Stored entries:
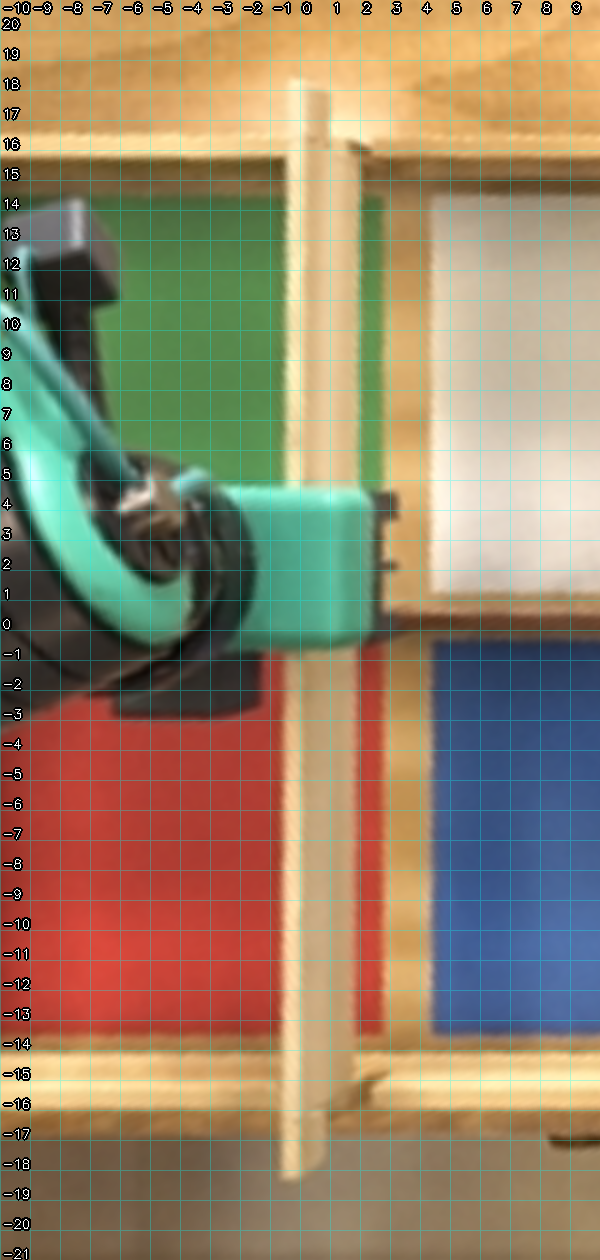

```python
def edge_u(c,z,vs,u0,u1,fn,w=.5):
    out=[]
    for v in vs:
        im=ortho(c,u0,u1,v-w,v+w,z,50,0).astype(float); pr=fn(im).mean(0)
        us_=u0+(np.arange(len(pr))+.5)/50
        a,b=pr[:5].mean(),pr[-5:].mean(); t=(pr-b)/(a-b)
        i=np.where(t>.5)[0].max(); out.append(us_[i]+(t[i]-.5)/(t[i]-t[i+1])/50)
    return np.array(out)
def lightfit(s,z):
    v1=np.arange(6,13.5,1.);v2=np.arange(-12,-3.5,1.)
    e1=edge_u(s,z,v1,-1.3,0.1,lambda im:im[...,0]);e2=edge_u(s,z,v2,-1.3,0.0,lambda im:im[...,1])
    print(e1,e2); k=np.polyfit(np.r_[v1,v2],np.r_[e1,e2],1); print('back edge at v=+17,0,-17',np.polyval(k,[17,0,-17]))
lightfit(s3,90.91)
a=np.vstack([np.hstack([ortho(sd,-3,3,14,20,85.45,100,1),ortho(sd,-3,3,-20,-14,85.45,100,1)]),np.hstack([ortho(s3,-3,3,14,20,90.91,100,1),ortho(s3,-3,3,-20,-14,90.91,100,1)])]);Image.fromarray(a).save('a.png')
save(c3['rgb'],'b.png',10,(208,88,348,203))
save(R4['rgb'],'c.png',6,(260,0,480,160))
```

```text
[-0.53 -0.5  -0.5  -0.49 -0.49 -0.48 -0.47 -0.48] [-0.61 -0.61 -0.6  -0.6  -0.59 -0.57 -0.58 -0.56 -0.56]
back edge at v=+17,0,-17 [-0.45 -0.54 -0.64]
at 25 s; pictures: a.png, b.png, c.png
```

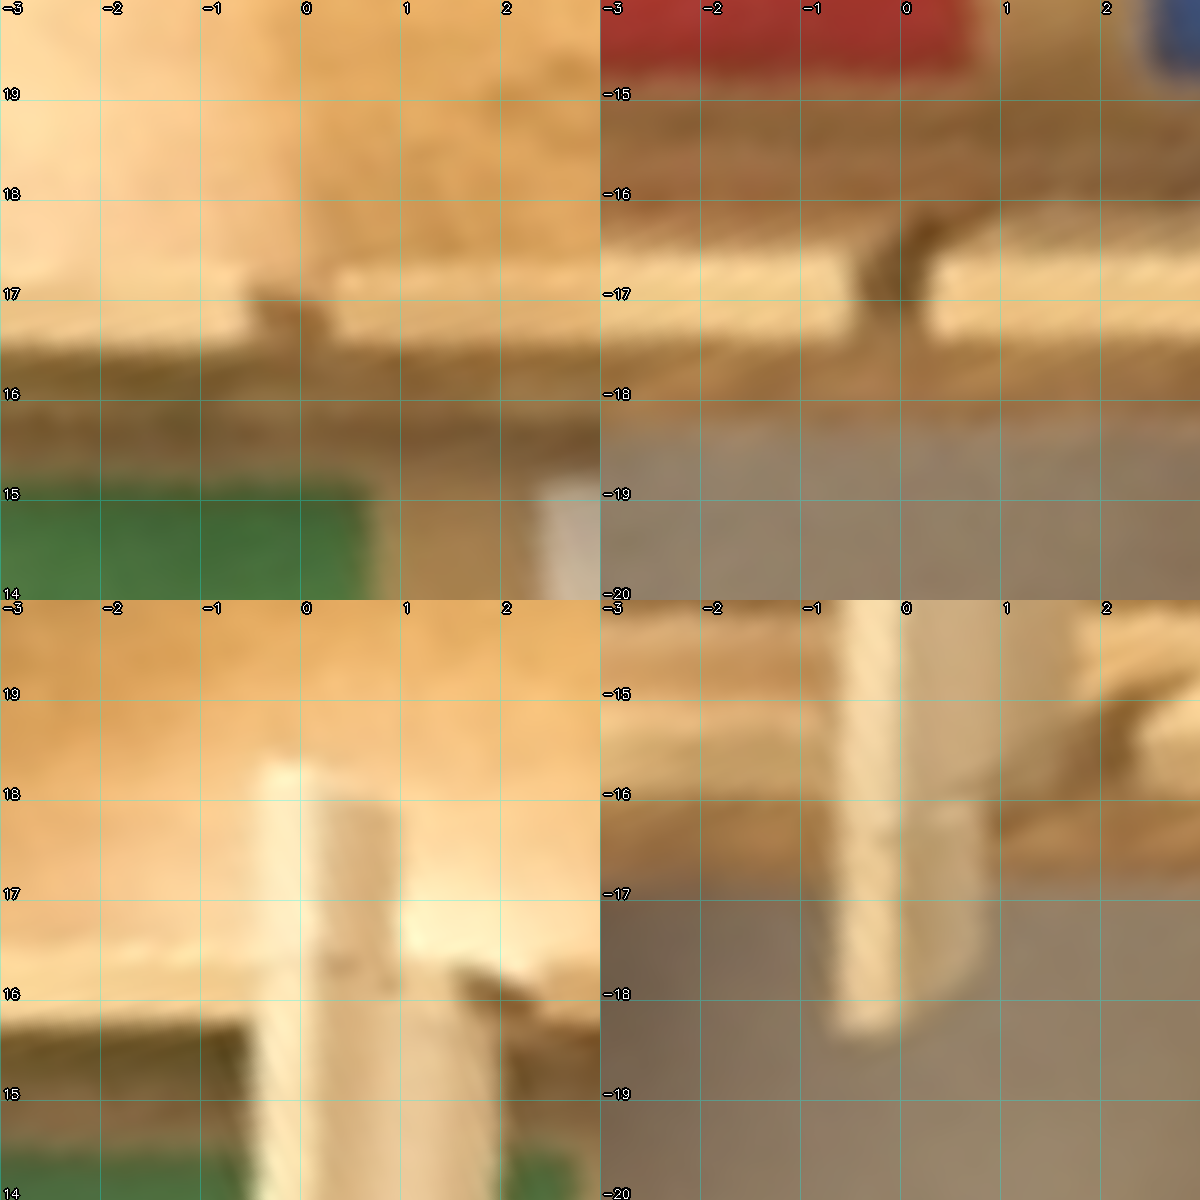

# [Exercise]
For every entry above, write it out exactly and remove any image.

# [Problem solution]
```python
def edge_u(c,z,vs,u0,u1,fn,w=.5):
    out=[]
    for v in vs:
        im=ortho(c,u0,u1,v-w,v+w,z,50,0).astype(float); pr=fn(im).mean(0)
        us_=u0+(np.arange(len(pr))+.5)/50
        a,b=pr[:5].mean(),pr[-5:].mean(); t=(pr-b)/(a-b)
        i=np.where(t>.5)[0].max(); out.append(us_[i]+(t[i]-.5)/(t[i]-t[i+1])/50)
    return np.array(out)
def lightfit(s,z):
    v1=np.arange(6,13.5,1.);v2=np.arange(-12,-3.5,1.)
    e1=edge_u(s,z,v1,-1.3,0.1,lambda im:im[...,0]);e2=edge_u(s,z,v2,-1.3,0.0,lambda im:im[...,1])
    print(e1,e2); k=np.polyfit(np.r_[v1,v2],np.r_[e1,e2],1); print('back edge at v=+17,0,-17',np.polyval(k,[17,0,-17]))
lightfit(s3,90.91)
a=np.vstack([np.hstack([ortho(sd,-3,3,14,20,85.45,100,1),ortho(sd,-3,3,-20,-14,85.45,100,1)]),np.hstack([ortho(s3,-3,3,14,20,90.91,100,1),ortho(s3,-3,3,-20,-14,90.91,100,1)])]);Image.fromarray(a).save('a.png')
save(c3['rgb'],'b.png',10,(208,88,348,203))
save(R4['rgb'],'c.png',6,(260,0,480,160))
```

```text
[-0.53 -0.5  -0.5  -0.49 -0.49 -0.48 -0.47 -0.48] [-0.61 -0.61 -0.6  -0.6  -0.59 -0.57 -0.58 -0.56 -0.56]
back edge at v=+17,0,-17 [-0.45 -0.54 -0.64]
at 25 s; pictures: a.png, b.png, c.png
```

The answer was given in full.